Educación de la voluntad

Con ella los niños se forman en el ejercicio de la libertad a través del esfuerzo y en sentido de responsabilidad, que hace posible, con la madurez, el recto ejercicio de la libertad personal. A través de la repetición frecuente de pequeños actos potenciamos la adquisición de hábitos, fundamento de las virtudes. Empezando por el ejemplo, cultivamos detalles de orden, iniciativa, obediencia, sinceridad, puntualidad, autonomía, limpieza, para enriquecer la personalidad y mejorar el ámbito en el que todos convivimos con muestras de respeto hacia los demás.

Desarrollo afectivo y social

La vida de los niños y niñas, y de modo muy especial en este Nivel, está impregnada de afectividad. Jardín Crisol promueve el desarrollo de la autoestima y de la seguridad personal, con un enfoque positivo y cercano al niño.

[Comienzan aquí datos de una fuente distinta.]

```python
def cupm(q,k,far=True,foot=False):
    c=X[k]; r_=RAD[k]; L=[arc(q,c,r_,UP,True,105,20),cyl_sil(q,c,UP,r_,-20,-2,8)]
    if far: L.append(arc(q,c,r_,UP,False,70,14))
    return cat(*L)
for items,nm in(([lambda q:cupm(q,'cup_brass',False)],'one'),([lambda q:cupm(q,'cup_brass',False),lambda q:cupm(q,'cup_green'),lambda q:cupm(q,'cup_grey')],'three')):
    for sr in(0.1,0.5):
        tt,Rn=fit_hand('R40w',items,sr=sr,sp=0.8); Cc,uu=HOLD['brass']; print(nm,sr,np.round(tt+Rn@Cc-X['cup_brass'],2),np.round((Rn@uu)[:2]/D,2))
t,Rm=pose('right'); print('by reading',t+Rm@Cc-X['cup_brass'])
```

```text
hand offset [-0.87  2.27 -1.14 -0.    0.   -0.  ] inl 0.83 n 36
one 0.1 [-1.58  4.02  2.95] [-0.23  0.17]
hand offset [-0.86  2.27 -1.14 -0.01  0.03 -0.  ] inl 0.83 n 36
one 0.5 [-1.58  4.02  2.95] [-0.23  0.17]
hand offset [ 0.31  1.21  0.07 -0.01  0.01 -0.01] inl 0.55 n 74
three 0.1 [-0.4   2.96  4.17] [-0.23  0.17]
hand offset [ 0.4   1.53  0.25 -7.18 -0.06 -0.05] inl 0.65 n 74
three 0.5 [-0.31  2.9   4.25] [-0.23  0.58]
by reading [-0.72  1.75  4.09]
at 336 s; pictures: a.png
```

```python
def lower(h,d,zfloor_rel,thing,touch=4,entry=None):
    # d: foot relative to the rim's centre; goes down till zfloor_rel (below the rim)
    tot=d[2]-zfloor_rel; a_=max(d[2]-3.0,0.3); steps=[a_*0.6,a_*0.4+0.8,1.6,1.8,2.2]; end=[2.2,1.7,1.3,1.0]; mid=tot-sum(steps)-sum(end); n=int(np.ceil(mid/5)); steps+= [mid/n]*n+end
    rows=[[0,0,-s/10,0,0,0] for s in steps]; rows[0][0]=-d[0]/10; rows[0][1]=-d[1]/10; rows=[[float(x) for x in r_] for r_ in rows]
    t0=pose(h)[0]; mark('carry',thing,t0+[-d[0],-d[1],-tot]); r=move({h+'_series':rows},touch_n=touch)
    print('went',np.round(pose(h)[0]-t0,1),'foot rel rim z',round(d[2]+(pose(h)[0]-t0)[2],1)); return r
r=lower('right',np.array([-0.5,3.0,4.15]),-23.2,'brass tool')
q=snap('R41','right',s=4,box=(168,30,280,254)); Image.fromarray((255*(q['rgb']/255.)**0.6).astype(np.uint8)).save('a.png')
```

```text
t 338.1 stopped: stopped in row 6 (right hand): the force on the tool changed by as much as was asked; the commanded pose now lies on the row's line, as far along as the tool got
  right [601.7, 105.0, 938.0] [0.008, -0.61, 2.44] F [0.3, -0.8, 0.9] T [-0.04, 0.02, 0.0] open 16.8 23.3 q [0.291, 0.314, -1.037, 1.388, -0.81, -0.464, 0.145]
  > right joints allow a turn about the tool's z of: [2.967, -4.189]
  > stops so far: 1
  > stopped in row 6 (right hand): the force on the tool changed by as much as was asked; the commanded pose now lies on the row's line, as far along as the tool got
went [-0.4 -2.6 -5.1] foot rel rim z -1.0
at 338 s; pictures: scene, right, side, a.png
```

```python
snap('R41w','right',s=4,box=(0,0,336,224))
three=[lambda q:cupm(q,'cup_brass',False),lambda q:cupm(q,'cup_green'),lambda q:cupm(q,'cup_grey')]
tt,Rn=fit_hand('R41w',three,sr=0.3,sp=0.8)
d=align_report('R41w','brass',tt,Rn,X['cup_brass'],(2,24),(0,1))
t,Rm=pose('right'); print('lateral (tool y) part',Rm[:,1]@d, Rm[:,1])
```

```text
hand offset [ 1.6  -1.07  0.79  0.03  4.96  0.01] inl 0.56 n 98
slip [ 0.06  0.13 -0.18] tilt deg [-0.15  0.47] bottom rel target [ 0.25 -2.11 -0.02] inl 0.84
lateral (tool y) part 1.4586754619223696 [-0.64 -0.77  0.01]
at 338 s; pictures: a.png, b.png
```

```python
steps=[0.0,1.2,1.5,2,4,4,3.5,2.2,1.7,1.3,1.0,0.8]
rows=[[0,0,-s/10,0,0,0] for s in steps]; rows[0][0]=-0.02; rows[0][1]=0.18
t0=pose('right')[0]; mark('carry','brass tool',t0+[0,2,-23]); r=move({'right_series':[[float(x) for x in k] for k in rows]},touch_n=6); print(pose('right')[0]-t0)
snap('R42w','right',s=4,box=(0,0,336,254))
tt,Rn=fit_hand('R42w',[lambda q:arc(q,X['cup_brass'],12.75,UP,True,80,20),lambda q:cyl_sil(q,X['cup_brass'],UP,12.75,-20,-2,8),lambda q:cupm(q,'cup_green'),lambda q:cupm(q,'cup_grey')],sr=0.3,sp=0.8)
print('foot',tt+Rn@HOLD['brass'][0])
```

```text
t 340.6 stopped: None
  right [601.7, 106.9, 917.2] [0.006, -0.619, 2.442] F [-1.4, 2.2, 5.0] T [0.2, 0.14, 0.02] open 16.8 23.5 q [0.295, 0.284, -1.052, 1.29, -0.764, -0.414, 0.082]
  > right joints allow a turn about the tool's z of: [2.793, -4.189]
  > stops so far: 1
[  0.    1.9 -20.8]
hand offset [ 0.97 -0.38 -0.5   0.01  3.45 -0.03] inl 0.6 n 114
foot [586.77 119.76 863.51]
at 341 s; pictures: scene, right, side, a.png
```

La convivencia con otros niños ofrece numerosas ocasiones para su inserción social y la educación escolar colabora en el crecimiento de las capacidades y competencias necesarias para su integración en la sociedad. Este desarrollo se produce, básicamente, como resultado del aprendizaje que tiene lugar a través de la continua interacción con otras personas, con los instrumentos de trabajo y con el medio.

Educación religiosa, moral y espiritual

Jardín Crisol ofrece formación doctrinal religiosa, moral y espiritual, que lleva cada niño a tomar conciencia de su condición de hijo de Dios y hermano de Jesucristo, a quererles y dirigirse a ellos confiadamente. Valoramos la devoción a la Virgen María, Madre de Dios y madre nuestra, como camino seguro para querer más a Dios y a los demás.